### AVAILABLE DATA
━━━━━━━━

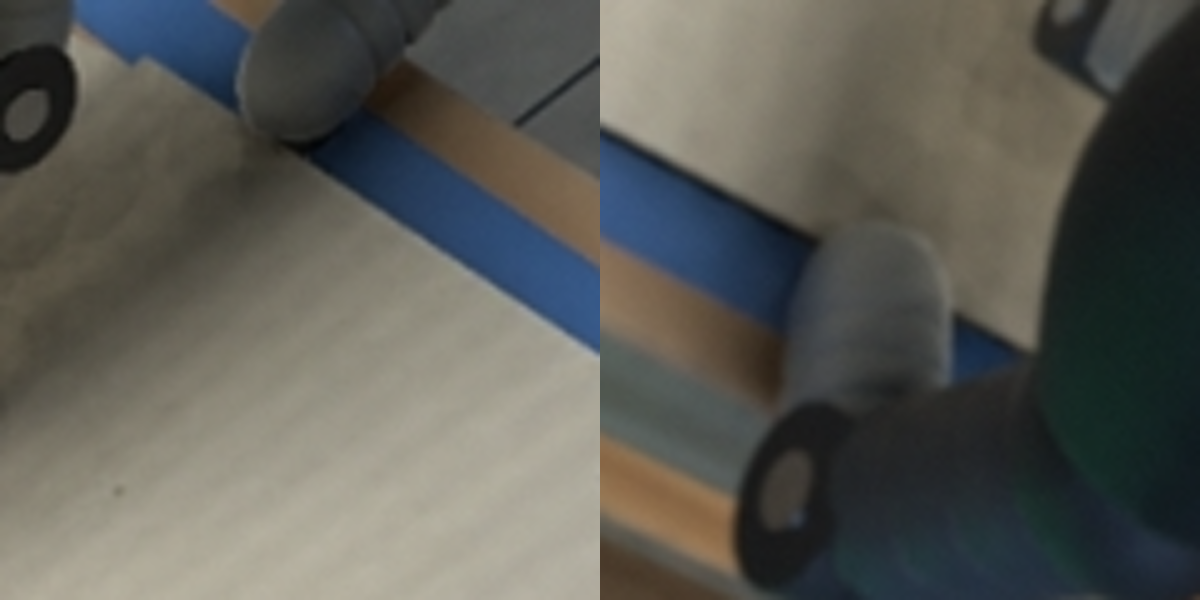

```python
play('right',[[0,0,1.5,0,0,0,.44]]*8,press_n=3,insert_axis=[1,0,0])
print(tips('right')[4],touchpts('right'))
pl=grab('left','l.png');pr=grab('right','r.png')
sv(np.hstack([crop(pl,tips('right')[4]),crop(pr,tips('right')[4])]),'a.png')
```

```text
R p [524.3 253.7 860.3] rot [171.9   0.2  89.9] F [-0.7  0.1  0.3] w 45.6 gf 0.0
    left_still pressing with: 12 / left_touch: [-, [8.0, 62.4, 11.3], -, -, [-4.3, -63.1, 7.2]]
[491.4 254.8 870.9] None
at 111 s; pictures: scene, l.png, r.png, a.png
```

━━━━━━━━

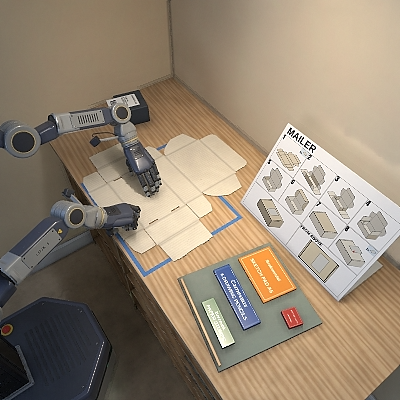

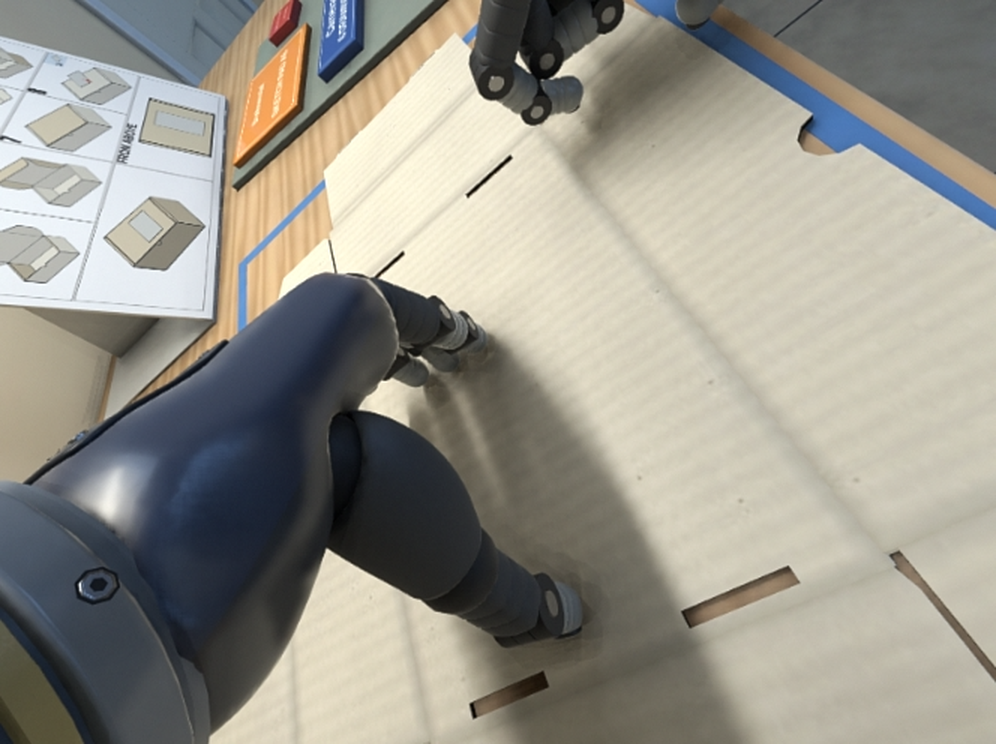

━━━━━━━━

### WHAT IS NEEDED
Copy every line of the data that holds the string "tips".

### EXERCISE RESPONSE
print(tips('right')[4],touchpts('right'))
sv(np.hstack([crop(pl,tips('right')[4]),crop(pr,tips('right')[4])]),'a.png')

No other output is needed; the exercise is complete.